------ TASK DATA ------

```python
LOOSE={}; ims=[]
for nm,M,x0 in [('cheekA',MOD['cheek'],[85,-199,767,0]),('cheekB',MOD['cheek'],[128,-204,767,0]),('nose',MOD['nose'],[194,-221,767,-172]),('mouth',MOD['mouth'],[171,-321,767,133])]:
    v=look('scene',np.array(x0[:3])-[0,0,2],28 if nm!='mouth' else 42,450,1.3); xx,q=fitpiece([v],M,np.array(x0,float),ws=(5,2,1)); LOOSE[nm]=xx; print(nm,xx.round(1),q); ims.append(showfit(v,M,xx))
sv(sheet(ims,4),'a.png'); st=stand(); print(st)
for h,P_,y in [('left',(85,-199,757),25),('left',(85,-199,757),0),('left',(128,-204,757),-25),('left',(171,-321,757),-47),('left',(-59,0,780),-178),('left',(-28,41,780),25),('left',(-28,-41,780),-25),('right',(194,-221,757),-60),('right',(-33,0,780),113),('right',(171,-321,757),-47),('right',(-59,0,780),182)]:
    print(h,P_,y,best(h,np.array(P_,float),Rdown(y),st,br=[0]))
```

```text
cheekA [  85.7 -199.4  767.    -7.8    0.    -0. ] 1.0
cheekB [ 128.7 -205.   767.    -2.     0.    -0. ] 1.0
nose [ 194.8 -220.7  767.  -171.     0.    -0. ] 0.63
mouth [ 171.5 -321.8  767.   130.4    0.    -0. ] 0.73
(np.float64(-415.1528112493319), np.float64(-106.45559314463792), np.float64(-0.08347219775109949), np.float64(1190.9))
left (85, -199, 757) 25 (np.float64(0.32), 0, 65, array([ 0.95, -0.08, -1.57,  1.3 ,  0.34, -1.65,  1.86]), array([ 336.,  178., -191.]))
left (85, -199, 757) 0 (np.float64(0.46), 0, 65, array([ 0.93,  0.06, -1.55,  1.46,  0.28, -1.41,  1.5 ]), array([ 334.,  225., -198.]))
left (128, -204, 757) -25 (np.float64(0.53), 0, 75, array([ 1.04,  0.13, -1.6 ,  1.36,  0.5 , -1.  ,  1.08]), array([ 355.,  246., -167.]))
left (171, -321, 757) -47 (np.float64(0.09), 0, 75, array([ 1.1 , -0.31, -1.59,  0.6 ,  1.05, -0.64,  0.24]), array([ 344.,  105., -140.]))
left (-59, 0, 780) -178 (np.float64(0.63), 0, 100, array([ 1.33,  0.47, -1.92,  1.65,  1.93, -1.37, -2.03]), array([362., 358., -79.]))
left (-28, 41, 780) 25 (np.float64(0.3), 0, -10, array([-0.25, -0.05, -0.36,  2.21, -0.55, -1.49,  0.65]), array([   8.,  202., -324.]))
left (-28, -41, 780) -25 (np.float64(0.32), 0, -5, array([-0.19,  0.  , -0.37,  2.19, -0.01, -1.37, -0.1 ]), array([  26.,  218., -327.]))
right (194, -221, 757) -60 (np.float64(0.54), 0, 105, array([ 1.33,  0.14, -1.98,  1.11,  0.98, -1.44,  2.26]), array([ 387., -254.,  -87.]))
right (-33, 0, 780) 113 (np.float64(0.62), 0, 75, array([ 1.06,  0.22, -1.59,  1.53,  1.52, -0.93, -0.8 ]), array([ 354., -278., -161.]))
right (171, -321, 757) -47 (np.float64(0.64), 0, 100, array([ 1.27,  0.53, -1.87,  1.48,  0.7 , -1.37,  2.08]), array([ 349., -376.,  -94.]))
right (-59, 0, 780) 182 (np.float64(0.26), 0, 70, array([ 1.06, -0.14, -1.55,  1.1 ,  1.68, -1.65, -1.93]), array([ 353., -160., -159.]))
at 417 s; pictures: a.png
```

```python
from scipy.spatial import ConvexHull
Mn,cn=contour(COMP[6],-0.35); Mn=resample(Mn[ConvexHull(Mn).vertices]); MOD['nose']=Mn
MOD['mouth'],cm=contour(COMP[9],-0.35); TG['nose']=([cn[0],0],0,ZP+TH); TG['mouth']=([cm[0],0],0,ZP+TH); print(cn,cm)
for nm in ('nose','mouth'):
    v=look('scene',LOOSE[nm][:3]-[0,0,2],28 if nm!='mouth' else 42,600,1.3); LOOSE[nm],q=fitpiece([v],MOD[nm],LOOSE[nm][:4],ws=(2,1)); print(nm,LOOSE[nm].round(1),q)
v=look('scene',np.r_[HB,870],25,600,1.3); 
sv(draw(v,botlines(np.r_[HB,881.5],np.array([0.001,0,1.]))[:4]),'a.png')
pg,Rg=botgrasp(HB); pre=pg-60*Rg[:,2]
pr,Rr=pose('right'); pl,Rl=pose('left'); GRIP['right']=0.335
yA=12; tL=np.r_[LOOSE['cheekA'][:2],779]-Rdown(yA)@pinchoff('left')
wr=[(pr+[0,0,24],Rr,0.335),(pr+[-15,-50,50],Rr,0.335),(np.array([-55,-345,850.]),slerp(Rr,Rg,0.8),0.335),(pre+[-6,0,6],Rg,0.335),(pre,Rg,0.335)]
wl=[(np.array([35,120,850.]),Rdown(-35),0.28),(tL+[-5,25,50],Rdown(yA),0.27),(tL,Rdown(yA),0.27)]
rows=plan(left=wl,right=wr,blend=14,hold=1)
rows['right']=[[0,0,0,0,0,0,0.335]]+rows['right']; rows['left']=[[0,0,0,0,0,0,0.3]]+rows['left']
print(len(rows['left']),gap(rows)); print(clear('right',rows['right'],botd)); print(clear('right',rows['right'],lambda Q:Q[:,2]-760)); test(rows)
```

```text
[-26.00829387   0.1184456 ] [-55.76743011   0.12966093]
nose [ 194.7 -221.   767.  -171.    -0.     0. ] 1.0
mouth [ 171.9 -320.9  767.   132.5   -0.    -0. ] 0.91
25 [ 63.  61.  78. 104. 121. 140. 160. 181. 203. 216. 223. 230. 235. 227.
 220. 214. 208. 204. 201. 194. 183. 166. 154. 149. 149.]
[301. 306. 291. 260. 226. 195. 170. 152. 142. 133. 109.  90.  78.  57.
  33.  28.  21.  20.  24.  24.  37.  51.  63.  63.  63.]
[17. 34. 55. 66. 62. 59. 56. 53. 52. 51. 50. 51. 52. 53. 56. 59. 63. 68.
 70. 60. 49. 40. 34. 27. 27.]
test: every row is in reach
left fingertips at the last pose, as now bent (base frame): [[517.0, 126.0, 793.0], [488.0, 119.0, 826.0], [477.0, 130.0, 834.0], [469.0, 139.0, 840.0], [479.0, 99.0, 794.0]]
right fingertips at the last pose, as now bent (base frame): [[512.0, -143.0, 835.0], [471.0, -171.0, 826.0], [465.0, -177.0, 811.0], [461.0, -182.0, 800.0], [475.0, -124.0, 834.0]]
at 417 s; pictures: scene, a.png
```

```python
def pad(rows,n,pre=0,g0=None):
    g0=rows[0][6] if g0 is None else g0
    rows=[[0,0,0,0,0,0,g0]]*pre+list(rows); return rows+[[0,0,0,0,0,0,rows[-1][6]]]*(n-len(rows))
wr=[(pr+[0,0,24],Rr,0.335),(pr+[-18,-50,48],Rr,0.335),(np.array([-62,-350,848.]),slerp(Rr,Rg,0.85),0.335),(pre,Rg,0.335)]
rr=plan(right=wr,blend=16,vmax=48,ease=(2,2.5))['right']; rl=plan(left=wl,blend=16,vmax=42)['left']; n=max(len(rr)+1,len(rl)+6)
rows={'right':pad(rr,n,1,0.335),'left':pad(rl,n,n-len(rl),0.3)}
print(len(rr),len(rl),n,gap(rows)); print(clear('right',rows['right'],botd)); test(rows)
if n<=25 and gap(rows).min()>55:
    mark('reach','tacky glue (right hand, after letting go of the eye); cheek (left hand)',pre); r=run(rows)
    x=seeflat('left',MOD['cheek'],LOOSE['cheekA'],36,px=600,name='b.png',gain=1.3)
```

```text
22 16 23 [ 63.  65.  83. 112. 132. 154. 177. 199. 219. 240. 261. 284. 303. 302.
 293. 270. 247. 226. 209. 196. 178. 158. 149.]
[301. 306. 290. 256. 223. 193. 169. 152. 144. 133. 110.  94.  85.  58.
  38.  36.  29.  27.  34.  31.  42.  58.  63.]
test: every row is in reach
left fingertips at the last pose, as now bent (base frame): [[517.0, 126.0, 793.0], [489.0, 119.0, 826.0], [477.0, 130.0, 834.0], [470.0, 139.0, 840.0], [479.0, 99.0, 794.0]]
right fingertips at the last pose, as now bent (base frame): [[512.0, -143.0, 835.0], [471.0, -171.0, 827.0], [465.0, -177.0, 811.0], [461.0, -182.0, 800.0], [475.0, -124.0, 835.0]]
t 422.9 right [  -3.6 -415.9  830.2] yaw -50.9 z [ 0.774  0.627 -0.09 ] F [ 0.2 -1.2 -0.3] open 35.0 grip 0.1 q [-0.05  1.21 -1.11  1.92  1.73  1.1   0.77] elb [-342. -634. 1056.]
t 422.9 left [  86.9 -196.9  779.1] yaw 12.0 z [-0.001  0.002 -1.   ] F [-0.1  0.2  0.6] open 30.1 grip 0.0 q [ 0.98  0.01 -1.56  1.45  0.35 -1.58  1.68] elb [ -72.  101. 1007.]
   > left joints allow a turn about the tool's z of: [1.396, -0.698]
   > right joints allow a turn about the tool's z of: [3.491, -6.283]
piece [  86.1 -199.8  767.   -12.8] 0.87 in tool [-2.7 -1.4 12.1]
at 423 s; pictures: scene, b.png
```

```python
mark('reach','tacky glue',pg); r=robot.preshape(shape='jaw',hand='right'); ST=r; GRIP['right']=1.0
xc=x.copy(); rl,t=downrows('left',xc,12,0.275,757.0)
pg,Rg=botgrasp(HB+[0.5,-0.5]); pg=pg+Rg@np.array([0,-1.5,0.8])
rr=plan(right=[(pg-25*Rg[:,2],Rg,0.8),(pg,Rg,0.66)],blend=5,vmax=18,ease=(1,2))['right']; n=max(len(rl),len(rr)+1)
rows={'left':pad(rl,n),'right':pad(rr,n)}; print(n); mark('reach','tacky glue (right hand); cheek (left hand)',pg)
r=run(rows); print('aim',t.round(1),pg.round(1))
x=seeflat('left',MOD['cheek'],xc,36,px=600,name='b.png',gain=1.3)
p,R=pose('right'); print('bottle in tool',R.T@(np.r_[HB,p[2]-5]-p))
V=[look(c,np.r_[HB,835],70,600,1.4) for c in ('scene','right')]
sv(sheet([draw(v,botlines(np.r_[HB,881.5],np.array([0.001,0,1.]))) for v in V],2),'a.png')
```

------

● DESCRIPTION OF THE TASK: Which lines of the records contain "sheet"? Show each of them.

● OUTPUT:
sv(sheet(ims,4),'a.png'); st=stand(); print(st)
sv(sheet([draw(v,botlines(np.r_[HB,881.5],np.array([0.001,0,1.]))) for v in V],2),'a.png')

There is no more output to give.